Fig. 1 is a vertical sectional view taken along the line shown in Fig. 2, which shows an embodiment of the drive device for a reciprocating pump according to the present invention; FIG. 3 is a cross-sectional view of the transmission portion. DESCRIPTION OF SYMBOLS 1... Pump body, 2... Pump head (pump part), 9... Drive shaft part, 10... Return spring, 12... Sliding part, 13... Eccentric cam mechanism, 14... Camshaft, 15, 16...Eccentric cam,
17... Worm wheel, 18... Drive motor, 19... Output shaft, 20... Worm, 21...

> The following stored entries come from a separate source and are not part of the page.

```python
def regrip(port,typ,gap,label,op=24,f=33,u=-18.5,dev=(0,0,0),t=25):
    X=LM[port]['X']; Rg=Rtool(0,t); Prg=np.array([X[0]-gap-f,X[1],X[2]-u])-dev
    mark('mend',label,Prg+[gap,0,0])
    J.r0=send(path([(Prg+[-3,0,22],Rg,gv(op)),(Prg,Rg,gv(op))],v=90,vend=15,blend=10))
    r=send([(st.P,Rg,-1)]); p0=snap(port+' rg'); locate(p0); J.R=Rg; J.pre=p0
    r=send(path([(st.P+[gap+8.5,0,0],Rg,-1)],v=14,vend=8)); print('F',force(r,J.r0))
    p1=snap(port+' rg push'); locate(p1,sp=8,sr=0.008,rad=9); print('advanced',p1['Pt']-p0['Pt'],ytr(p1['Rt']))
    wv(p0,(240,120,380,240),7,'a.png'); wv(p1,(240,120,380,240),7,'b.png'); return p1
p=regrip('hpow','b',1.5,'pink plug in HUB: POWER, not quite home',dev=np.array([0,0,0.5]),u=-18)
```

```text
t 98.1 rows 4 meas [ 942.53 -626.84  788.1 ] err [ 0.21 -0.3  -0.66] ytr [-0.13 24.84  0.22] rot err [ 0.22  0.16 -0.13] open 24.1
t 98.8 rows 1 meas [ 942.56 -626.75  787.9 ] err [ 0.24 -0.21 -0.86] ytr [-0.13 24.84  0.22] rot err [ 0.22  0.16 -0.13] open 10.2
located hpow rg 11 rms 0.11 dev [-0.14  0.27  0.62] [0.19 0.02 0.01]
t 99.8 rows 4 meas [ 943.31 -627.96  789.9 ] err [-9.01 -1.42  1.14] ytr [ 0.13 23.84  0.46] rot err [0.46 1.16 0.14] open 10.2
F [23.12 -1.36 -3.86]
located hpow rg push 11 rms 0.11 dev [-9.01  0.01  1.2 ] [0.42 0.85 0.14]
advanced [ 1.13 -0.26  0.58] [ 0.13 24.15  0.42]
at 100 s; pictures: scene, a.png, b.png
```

...Stroke length adjustment mechanism, 22...Abutment member, 2
3... Rotation adjustment body, S... Stroke length.

Claims (1)

[Claims for Utility Model Registration] The rotational drive of the output shaft 19 of the drive motor 18 is transmitted to the drive shaft section 9 via the eccentric cam mechanism 13 having the camshaft 14 to reciprocate along the drive shaft section in the axial direction. The pump unit 2 performs a pumping operation in the pump unit 2 through one end 9a of the drive shaft, and regulates the amount of reciprocating movement of the drive shaft to adjust the stroke length of the pump unit. In a reciprocating pump equipped with a stroke length adjustment mechanism 21 having an abutment member 22 that abuts against the drive shaft, the other end 9b of the drive shaft on the opposite side from the one end 9a is connected to the drive shaft. a pair of sliding contact surfaces located symmetrically with respect to the central axis of the drive shaft portion at intermediate portions between one end and the other end of the drive shaft portion; 91,9
A pair of eccentric cam members 15 and 16 are attached to the eccentric cam mechanism 13 and are mounted on the camshaft 14 so as to slide on these sliding surfaces and transmit power to the drive shaft. A reciprocating pump drive device, characterized in that the drive shaft portion is provided with a loop-shaped connecting portion 9c that is formed surrounding the eccentric cam mechanism 13 and connected to the other end portion 9b.